Eskom officials in KwaZulu-Natal have laid bare the challenges they face, including municipal debt of R2.2 billion.
Marlaine Nair, chairperson of the KwaZulu-Natal Legislature Cooperative Governance and Traditional Affairs Portfolio Committee, said they had requested Eskom to brief the committee on the thorny issue of damaged electricity transformers that leave communities without power supply.
“The committee also shared with Eskom issues raised by the public and councillors to get feedback and work towards overall improvement,” said Nair.
She said Eskom was working to remedy the many challenges including complaints of corruption with technicians, delayed response, hostile staff, and complaints of Eskom attending to faults several days after the complaint was logged.
Nair stated that the KZN Department of Cooperative Governance and Traditional Affairs (Cogta) had loaned Eskom R30 million for the replacement of stolen/vandalised transformers.
“The Cabinet had reimbursed Cogta for the amount but we wanted to ascertain if this would be ongoing because it would not be sustainable. Eskom has moved toward being almost fully digitised, while many people simply want the human element of getting an empathetic human response.
“We have established a relationship with Eskom as a committee so we will be building on that. They have also taken our remarks and issues raised into consideration and pledged to work on them,” Nair said.
In terms of debt, municipalities in KZN owe R2.2 billion to Eskom. As of December 2024, the following municipalities owed money: Newcastle, Msunduzi, Mpofana, Ulundi, Endumeni, and Mthonjaneni.
Eskom reportedly maintains a positive working relationship with eThekwini Municipality, one of its major clients.
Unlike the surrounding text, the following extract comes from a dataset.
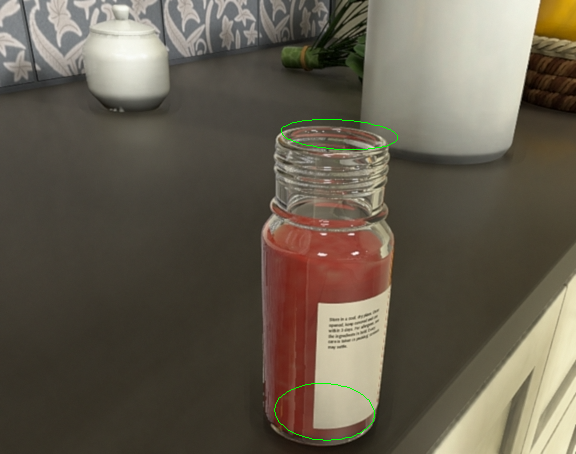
Street lighting, the Key Revision Number (KRN) rollover project, and illegal connections in certain eThekwini wards provided by Eskom in the municipal area are among the difficulties that Eskom and eThekwini are collaborating to resolve.
Eskom KZN is in charge of owning, maintaining, and supplying KZN’s 1.3 million customers with power. The main issues facing Eskom in KZN are illicit connections, theft, vandalism, subcontractors who seek 30% of Eskom projects, energy losses, overloading-related transformer failures, and locations where safety risks and crime prevent Eskom staff from attending to faults.
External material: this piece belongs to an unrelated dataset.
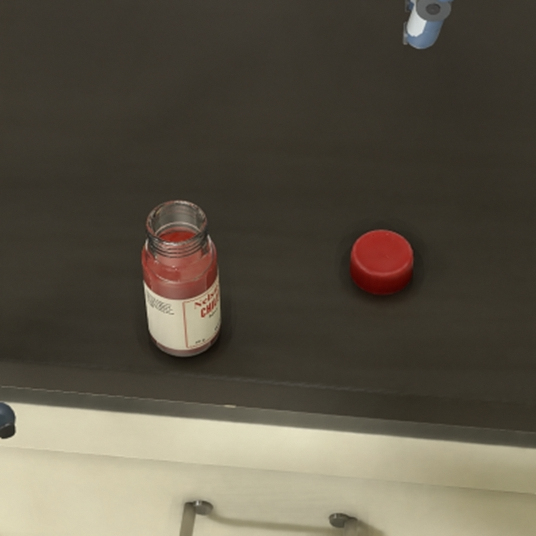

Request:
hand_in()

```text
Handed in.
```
The KZN South Coast boasts more subterranean cable networks than the rest of the province, according to Eskom. Every week, wires are stolen and vandalised.
The power utility claims that subcontractors are refusing to comply with Eskom procedures and minimum criteria, demanding work, stopping electrification projects, and demanding their own rates.
Other challenges are:
▪ Customers are connecting themselves illegally and those already connected by Eskom are tampering with their meters which directly lead to load reduction and transformer failures.
▪ There are materials theft on Eskom sites, mainly transformers, airdac, and meters.
▪ Community interference in projects, which delay the progress.
▪ Communities purchase and connect illegal transformers on to an Eskom grid. Money is collected to purchase illegal transformers and pay a contractor for the installation instead of using that money to pay tamper fines.
▪ Community members illegally move themselves onto another transformer.
▪ Community members purchase secondary meters and pay their own electricians to illegally connect to Eskom Grid instead of paying the tamper fine.
▪ Community members opting to connect directly to Eskom without any meter (direct connection), which poses a safety risk.
Eskom plans to implement a five-year plan to audit and normalise all meter bypasses and meter failures in KZN.
The power utility is implementing tracking of smart meters to detect customers regressing to zero buying and action with audits.